Мы выпили кофе, поели, выкурили по сигарете, и делать нам было нечего. Наступил уже день, и в окно вливалось яркое солнце. Каждая деталь, каждая подробность жалкой комнаты, сор на полу, грязные полосы на стеклах, пустой треснутый цветочный горшок на подоконнике, лежащий рыжий теленок – все осветилось золотым светом. Старик сидел на своей скамеечке и курил половинку сигареты. Волна света делала его почти невидимым. Нам приходилось щурить глаза. Он растворялся в воздухе. Когда сигарета докурилась и в черном мундштуке засипело, он встал и сказал:
– Кто-нибудь пошли со мной.
Пошли я и Бандурко.
Двор был такой же бедный, как хата. Посередине колодец, прикрытый со всех сторон еловыми лапами на манер шалаша, какие строят дети. Протоптанная тропка подходила к нему и вела дальше к деревянному коровнику, крытому частично соломой, частично поржавелым железом. Рядом стоял неуклюжий высокий сенной сарай. И еще какое-то строеньице, то ли хлев, то ли Бог его знает что.
Старик вошел в коровник и закрыл за собой дверь. Мы стояли на небольшой истоптанной площадке с пятнами навоза и смотрели в промежуток между строениями. Метрах в двухстах, чуть ниже, отделенный ослепительной белой плоскостью, находился следующий дом. К нему вел явственный, идеально прямолинейный санный след. Из коровника доносились топот и блеяние. Отворилась дверь, и Старик выволок упирающуюся овцу. Он оттащил ее на чистый, девственно белый снег, наклонился и, стремительно и умело дернув за ноги, повалил на бок. Овца билась. Но он уже придерживал ее за шерсть на шее и на крупе.

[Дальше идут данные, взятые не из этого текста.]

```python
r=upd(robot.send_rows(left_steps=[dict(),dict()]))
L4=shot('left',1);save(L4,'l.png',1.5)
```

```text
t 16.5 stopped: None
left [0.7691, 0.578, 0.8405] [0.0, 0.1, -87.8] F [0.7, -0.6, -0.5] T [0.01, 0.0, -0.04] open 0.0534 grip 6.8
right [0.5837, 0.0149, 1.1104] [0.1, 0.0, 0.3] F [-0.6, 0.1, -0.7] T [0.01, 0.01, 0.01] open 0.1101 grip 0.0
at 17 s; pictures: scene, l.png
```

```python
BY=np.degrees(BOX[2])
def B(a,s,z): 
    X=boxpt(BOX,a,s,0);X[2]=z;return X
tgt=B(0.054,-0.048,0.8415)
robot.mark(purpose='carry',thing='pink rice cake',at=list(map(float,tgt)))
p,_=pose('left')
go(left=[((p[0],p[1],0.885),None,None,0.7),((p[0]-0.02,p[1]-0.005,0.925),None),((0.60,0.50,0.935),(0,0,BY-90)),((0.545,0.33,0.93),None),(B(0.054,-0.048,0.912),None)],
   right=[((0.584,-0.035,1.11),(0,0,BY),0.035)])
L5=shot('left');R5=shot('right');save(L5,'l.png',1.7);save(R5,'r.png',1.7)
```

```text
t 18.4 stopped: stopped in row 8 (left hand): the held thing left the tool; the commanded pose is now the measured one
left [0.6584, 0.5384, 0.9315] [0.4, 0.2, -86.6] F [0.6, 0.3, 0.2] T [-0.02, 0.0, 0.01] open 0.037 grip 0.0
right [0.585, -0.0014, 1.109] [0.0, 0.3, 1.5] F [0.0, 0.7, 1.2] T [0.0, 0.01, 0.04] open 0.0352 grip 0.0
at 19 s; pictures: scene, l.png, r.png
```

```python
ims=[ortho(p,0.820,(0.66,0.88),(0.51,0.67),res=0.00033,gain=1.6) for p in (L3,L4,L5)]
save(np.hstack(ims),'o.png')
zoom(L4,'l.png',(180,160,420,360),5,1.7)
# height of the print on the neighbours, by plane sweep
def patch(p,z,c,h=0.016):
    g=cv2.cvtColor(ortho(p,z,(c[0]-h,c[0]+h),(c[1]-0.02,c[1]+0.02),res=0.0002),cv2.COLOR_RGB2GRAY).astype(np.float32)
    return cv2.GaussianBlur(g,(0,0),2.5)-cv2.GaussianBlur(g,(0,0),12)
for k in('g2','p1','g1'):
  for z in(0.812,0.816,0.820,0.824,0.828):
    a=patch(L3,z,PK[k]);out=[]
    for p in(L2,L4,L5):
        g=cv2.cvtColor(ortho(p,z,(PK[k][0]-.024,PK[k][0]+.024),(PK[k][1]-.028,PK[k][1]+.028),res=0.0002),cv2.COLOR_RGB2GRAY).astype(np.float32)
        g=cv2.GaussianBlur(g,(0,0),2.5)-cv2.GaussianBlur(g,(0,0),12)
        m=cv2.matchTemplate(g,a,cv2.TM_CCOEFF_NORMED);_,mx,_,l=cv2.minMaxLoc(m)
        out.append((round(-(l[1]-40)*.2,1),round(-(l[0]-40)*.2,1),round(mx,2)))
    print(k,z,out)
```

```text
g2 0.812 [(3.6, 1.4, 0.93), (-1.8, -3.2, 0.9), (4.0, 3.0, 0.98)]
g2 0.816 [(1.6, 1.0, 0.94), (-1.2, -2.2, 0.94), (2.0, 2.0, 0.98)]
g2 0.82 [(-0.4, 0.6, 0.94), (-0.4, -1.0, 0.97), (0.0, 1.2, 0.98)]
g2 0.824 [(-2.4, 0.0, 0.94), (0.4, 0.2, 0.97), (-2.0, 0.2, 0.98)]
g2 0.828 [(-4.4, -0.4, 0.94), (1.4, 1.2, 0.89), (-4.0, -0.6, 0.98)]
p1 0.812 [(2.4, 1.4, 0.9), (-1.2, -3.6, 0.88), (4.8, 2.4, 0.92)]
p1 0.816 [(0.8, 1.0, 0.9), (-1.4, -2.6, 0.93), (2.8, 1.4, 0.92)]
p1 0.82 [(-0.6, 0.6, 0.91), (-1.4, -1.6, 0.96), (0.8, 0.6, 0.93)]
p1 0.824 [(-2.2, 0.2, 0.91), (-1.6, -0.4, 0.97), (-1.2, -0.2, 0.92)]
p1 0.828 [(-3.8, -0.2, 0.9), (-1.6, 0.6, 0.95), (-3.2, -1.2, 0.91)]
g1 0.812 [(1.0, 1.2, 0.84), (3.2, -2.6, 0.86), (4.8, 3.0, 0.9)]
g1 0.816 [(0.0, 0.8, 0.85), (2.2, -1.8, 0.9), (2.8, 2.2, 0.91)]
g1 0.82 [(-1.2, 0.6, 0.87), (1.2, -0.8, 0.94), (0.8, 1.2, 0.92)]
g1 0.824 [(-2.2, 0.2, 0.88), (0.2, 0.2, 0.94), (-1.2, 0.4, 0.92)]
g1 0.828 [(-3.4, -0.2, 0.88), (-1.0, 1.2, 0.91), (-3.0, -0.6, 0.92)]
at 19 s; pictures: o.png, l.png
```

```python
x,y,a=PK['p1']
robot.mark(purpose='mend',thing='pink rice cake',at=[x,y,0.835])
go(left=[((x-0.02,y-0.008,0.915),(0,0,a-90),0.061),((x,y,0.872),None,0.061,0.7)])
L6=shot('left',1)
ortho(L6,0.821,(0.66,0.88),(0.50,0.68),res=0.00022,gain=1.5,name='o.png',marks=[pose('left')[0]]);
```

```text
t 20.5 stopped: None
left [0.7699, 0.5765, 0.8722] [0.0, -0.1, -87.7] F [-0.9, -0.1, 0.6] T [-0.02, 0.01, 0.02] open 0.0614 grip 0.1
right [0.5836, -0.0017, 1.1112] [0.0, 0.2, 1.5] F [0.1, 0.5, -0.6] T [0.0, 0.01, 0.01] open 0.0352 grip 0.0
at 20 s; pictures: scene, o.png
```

– Над дверью есть нож, – бросил он нам.
Я принес длинный и истончившийся от многократной заточки кусок стали с деревянной рукоятью.
– Кто-нибудь придержи зад.
Бандурко посмотрел на меня каким-то отсутствующим взглядом, упал на колени рядом с овцой и вцепился в грязное желтоватое руно. Старик взял у меня нож, встал коленом овце на лопатку, левой рукой отвел ее голову далеко назад, а правой с ножом произвел короткое, быстрое движение снизу вверх.
Мы поволокли тушу по снегу, чтобы подвесить ее на железном крюке, вбитом в балку, на которой держится крыша. Мы с Бандурко с трудом подняли этот неподвижный кусок мяса. Старик проткнул кожу на задней ноге в том месте, где проходит сухожилие, и насадил на конец крюка. Мы смотрели, как он делает надрезы на брюхе и на ногах, оставляя на них меховые чулки, и тремя короткими рывками сдирает тонкую шкуру, от которой шел пар. Куртка Василя была измазана кровью.
Когда мы возвращались, красное пятно на снегу уже побурело. Я нес ведро с печенкой, сердцем и почками. Старик нес шкуру, которую бросил в сенях. А те трое сидели за столом. Костек изучал карту. Старик подошел к буфету, достал бутылку без этикетки. Молча выпил за здоровье Василя, а потом кивком дал понять, чтобы тот налил и мне. После чего поставил бутылку обратно. Может, и к лучшему, самогон был чудовищно ядовитый.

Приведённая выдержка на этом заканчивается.